Luís Magalhães

Sporting CP
- Position: Head coach
- League: Portuguese Basketball League

Personal information
- Born: 1958 (age 67–68) Portugal

Career history

Coaching
- 2000–2003: Portugal Telecom
- 2003–2004: FC Porto
- 2006–2007: Ovarense
- 2008–2011: 1º de Agosto
- 2012–2013: Rec do Libolo
- 2019–present: Sporting CP

Career highlights
- 3× FIBA Africa Basketball League champion (2008–2010); 3× Angolan League champion (2008–2010); 2× Angolan Cup champion (2008, 2009); 4× Angolan Supercup champion (2008–2011); 3× Victorino Cunha Cup champion (2009, 2011, 2013); 6× Portuguese League champion (2001–2003, 2006–2007, 2021); 6× Portuguese Cup champion (2001, 2002, 2004, 2020, 2021, 2022); 4× Portuguese Supercup champion (2002, 2004, 2007, 2021); 1x Portuguese League Cup champion (2022); Portuguese Champions Tournament champion (2007);

= Luís Magalhães =

Portuguese basketball coach (born 1958)

Luís Manuel Magalhães (/pt/; born 1958) is a Portuguese-Angolan basketball coach. He is a former head coach of the Angola national basketball team. He succeeded Portuguese-Angolan native Alberto Carvalho in 2009, and coached Angola at the FIBA Africa Championship 2009, where the team won its seventh consecutive African championship.
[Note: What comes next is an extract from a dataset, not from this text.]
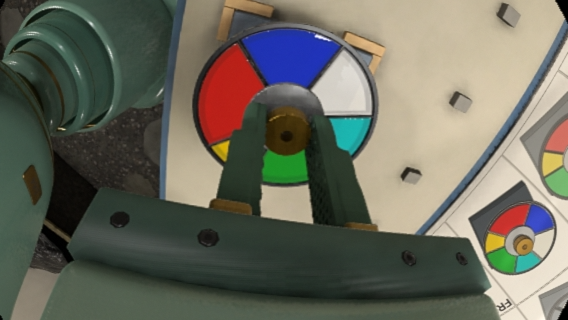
Prior to moving to Angola, Magalhães was one of the best coaches in Portuguese basketball. He led three teams to the Portuguese Basketball Premier League title - Portugal Telecom (2000–01, 2001–02, 2002–03), FC Porto (2003–04), and Ovarense (2006–07). He moved to Angolan side Primeiro de Agosto, where he was the head coach from January 2008 to June 2011, winning 12 titles, amidst national and international competitions.

From 2012 to 2013, he has been the head coach of Angolan side Recreativo do Libolo. Since 2019, is the head coach of Sporting CP.